林青乌当然也发觉,可不知是故意还是怎地,偏还要凑近她,“姐姐不高兴了?”
声音倒是放得极低,呼吸轻轻地吹在耳边,不知怎地竟叫她想起姜涉来,身子不觉颤了一下,旋即伸手将她推开,“没有。”
林青乌忽地笑了,眉眼微微弯起来,“哦。”
秦采桑就晓得她又在作怪,“别瞎闹,不想看就出去。”
林青乌的声音立刻变得极委屈,“姐姐为什么要赶我走?”
秦采桑沉默片刻,终是忍不住咬牙:“我走就是了。”
“好啦,我晓得啦,不讲话就是了。”林青乌拉她一拉,倒真个安静下来,往前去看那戏台上的悲欢离合。
经她这么一闹,秦采桑也欲静下心来看戏,可惜总是瞧了个走马观花,跟不上那故事,心里更是添多几分烦躁,终是站起身来,悄声丢下一句,“玩够了自己回去。”便就不等她跟随,径自离去。
出门到底还等了片刻,见她不曾追出来,不觉摇了摇头,暗道这小崽子果然没得良心,当初也不知是怎么看走了眼,竟觉着她是个有情义的?

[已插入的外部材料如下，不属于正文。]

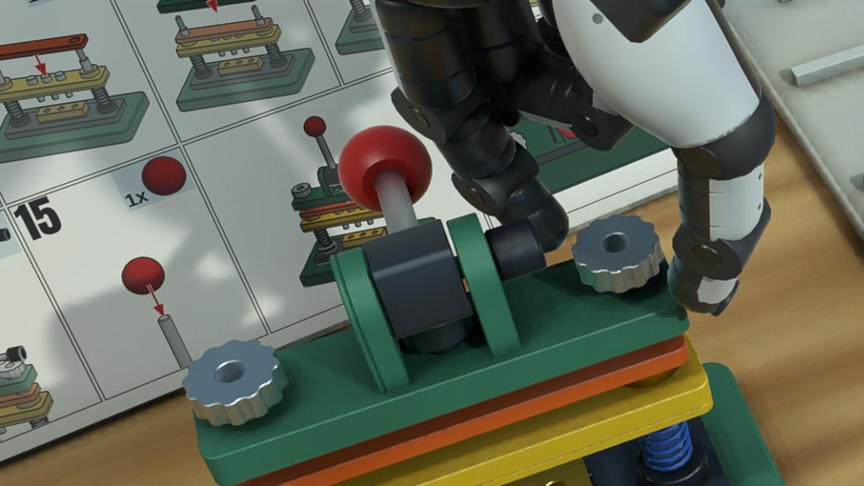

她忽然生出些许愤愤,很快又省得自己不过是迁怒,便不禁哑然失笑。一个人到底是没甚牵挂,漫无目的地走了一阵,只觉到处人来人往,虽则热闹非凡,却是颇多吵嚷,于是沿河走到僻静之处,寻着个无人桥洞坐定,看那垂柳将及落尽,忽然想起那年春天,也是个类似光景,她跟着一缕琴声,碰着了曲六幺。
那时她言之凿凿,只道决非同路,哪里想到如今竟也会心甘情愿为一人着迷。想到她温软腰肢迷离眼眸,忽然脸上一热,倏而自恨至极,忍不住抬手攥拳,不轻不重地在地上捶了一下。